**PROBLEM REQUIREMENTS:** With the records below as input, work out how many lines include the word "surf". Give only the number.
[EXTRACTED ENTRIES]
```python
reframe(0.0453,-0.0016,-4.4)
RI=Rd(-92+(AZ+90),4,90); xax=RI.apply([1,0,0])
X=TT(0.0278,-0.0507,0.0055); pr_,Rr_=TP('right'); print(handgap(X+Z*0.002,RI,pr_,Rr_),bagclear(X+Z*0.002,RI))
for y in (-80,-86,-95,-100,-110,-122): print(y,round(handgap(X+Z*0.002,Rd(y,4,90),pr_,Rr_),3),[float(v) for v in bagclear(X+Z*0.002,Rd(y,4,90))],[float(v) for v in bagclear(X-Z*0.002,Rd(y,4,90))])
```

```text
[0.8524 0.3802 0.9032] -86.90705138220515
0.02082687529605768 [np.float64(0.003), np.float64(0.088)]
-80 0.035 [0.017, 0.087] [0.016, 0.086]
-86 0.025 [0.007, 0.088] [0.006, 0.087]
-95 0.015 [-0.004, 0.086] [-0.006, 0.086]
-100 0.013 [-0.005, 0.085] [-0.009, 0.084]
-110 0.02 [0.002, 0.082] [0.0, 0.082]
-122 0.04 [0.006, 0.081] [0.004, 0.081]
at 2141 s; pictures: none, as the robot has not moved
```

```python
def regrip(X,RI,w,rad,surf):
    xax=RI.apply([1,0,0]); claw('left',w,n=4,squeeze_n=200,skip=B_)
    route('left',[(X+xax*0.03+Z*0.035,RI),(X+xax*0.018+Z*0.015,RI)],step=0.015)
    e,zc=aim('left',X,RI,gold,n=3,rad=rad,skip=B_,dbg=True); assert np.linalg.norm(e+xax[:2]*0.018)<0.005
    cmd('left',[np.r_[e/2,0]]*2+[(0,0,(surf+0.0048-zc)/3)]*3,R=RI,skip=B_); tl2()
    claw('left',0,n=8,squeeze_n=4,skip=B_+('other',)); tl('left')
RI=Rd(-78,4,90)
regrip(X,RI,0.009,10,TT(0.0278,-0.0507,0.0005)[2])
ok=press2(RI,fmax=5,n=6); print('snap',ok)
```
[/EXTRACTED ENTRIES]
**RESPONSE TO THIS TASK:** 2